I am sorry for thy much misgovernment.

CLAUDIO

O Hero! What a Hero hadst thou been

If half thy outward graces had been placed

About thy thoughts and counsels of thy heart!

But fare thee well, most foul, most fair, farewell

Thou pure impiety and impious purity.

For thee I’ll lock up all the gates of love,

And on my eyelids shall conjecture hang

To turn all beauty into thoughts of harm,

And never shall it more be gracious.

LEONATO

Hath no man’s dagger here a point for me?

Hero falls to the ground

BEATRICE

Why, how now, cousin, wherefore sink you down?

DON JOHN

Come. Let us go. These things come thus to light

Smother her spirits up.

Exeunt Don Pedro, Don John, and Claudio

BENEDICK

How doth the lady?

BEATRICE Dead, I think. Help, uncle.

Hero, why Hero! Uncle, Signor Benedick, Friar—

LEONATO

O fate, take not away thy heavy hand.

Death is the fairest cover for her shame

That may be wished for.

BEATRICE How now, cousin Hero?

FRIAR (to Hero) Have comfort, lady.

LEONATO (to Hero) Dost thou look up?

FRIAR Yea, wherefore should she not?

LEONATO

Wherefore?

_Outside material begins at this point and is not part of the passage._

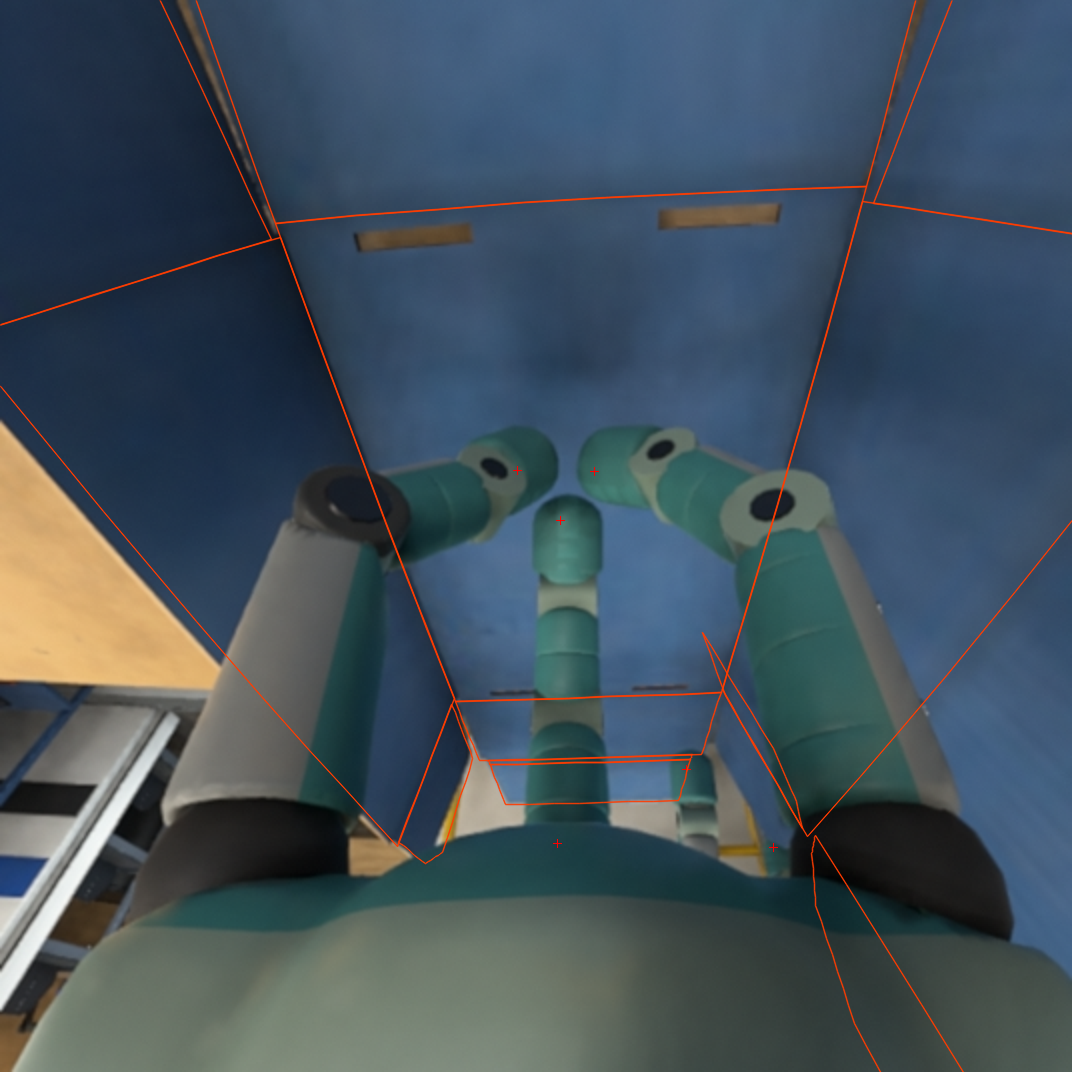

Why, doth not every earthly thing

Cry shame upon her? Could she here deny

The story that is printed in her blood?

Do not live, Hero, do not ope thine eyes,

For did I think thou wouldst not quickly die,

Thought I thy spirits were stronger than thy shames,

Myself would on the rearward of reproaches

Strike at thy life. Grieved I I had but one?

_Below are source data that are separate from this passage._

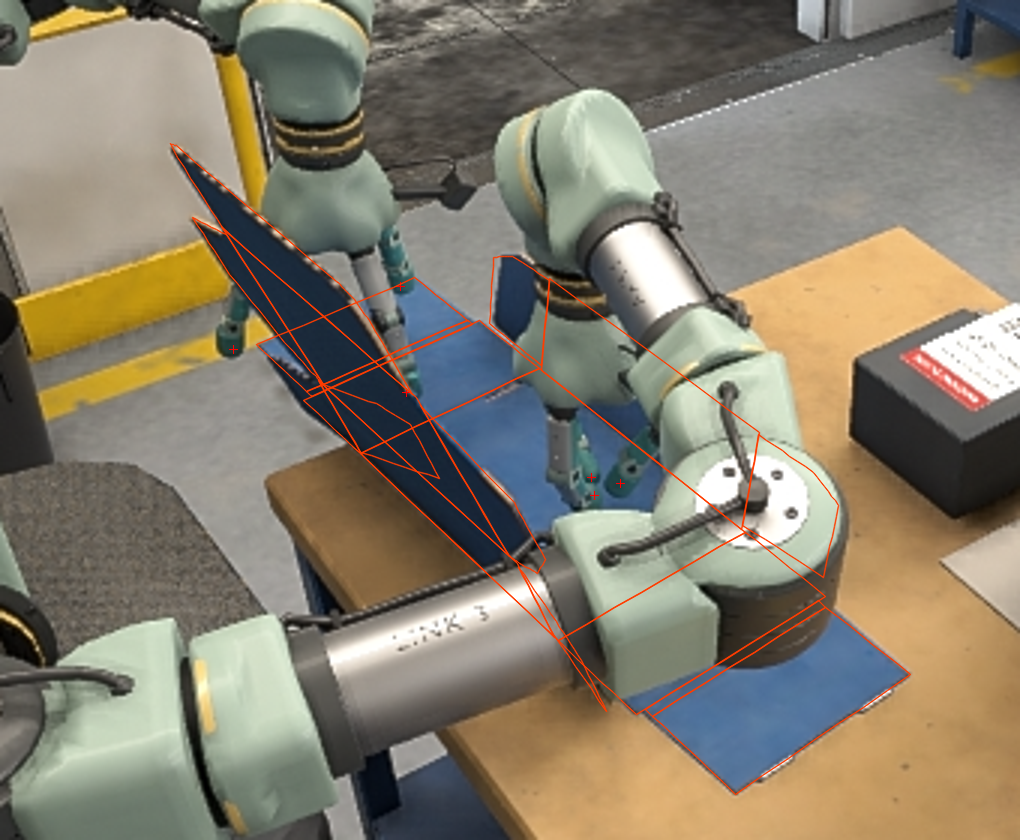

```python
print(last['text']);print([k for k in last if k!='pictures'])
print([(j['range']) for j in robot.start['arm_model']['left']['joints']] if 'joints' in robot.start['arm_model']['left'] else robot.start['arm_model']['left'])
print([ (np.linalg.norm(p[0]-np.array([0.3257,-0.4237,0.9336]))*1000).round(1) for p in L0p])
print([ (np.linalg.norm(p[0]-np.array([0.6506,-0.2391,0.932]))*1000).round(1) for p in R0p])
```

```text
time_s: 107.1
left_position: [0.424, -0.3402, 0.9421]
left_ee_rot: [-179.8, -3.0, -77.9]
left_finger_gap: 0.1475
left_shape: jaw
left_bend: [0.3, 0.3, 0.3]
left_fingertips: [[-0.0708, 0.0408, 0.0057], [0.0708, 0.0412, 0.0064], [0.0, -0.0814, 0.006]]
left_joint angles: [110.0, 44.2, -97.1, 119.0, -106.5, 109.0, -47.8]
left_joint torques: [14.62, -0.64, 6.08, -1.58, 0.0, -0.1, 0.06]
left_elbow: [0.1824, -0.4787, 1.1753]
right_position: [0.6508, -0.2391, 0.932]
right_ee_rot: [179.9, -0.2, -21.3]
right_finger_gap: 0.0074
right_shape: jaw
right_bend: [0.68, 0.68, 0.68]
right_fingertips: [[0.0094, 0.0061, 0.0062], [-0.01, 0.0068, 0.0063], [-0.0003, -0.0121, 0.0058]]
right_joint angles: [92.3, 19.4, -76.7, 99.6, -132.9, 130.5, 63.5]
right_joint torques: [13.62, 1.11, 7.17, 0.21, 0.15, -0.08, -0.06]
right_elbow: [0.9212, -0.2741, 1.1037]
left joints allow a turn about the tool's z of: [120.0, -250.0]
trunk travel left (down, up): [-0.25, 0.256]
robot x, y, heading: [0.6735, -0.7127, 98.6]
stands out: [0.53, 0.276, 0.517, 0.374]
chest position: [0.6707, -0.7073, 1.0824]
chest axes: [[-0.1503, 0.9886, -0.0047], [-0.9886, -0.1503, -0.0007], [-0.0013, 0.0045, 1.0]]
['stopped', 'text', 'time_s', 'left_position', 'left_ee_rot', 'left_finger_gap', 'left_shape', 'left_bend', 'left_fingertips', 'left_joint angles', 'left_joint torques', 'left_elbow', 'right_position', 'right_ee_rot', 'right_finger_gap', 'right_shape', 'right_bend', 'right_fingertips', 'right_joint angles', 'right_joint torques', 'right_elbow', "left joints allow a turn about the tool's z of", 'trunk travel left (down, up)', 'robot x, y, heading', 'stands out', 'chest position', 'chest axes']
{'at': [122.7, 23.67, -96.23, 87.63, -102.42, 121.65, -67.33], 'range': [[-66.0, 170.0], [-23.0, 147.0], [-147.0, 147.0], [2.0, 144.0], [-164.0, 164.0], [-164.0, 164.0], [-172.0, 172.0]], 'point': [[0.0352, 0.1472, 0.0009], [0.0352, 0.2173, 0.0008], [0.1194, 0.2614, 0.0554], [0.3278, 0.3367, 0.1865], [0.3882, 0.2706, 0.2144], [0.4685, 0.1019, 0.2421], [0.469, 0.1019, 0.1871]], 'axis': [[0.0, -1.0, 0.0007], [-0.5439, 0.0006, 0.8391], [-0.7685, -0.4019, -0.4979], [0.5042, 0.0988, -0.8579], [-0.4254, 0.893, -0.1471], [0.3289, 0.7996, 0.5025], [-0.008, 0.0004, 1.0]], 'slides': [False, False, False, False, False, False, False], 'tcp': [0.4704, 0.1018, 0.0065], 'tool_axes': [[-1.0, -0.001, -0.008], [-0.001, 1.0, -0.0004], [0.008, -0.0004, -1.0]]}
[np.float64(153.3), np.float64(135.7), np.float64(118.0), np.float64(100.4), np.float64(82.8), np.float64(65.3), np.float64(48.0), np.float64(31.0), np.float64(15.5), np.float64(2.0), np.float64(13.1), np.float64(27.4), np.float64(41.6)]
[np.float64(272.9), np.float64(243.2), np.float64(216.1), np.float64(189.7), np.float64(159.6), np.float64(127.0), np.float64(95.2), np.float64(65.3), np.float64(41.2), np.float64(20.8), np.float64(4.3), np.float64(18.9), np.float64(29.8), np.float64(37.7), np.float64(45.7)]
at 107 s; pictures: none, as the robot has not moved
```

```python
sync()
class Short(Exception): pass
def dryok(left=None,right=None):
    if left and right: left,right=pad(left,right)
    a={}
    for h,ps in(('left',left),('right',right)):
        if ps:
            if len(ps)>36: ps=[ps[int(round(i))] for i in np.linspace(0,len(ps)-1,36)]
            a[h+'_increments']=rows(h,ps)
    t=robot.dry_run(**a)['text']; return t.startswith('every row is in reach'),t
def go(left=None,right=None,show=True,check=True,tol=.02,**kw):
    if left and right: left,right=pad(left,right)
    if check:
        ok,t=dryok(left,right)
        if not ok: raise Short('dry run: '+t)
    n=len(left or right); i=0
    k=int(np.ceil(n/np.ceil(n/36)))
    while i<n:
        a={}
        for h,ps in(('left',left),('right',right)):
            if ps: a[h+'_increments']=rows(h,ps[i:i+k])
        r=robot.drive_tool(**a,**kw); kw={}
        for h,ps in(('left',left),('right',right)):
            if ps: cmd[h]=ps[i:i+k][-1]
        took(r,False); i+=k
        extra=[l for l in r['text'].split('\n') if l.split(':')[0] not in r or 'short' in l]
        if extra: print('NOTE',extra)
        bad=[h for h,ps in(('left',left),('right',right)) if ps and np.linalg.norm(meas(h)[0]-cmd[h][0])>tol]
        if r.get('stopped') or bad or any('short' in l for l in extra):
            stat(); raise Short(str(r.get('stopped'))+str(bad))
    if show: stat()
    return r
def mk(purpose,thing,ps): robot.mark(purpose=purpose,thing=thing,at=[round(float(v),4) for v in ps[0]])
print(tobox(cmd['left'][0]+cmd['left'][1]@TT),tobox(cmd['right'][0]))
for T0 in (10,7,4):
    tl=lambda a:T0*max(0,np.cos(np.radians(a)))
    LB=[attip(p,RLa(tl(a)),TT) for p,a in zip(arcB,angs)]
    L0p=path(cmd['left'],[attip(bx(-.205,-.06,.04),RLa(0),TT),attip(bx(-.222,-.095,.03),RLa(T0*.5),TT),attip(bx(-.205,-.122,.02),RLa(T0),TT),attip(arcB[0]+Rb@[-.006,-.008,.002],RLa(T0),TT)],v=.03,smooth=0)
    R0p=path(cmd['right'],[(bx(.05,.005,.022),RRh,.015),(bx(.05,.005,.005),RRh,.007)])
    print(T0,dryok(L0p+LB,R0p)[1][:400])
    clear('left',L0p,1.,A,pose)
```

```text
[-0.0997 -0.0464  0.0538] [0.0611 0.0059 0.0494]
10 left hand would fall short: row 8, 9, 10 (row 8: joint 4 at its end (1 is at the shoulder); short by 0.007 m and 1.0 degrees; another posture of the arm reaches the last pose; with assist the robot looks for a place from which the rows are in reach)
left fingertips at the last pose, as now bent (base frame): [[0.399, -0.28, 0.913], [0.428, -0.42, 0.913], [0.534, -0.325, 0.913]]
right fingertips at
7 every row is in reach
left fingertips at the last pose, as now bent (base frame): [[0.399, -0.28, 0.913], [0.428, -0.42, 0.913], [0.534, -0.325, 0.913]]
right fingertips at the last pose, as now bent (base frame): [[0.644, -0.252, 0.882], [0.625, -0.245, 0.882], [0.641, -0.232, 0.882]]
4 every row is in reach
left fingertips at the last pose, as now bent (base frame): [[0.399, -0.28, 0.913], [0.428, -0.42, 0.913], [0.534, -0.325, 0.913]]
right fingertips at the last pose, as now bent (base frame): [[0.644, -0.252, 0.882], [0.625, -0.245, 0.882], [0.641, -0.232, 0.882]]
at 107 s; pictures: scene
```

Chid I for that at frugal nature’s frame?

O one too much by thee! Why had I one?

Why ever wast thou lovely in my eyes?

Why had I not with charitable hand

Took up a beggar’s issue at my gates,

Who smirched thus and mired with infamy,

I might have said ‘No part of it is mine,

This shame derives itself from unknown loins.’

But mine, and mine I loved, and mine I praised,

And mine that I was proud on, mine so much

That I myself was to myself not mine,

Valuing of her—why she, O she is fallen

Into a pit of ink, that the wide sea

Hath drops too few to wash her clean again,

And salt too little which may season give

To her foul tainted flesh.

BENEDICK Sir, sir, be patient.

For my part, I am so attired in wonder

I know not what to say.

BEATRICE

O, on my soul, my cousin is belied.

BENEDICK

Lady, were you her bedfellow last night?

BEATRICE

No, truly not, although until last night

I have this twelvemonth been her bedfellow.

LEONATO

Confirmed, confirmed. O, that is stronger made

Which was before barred up with ribs of iron.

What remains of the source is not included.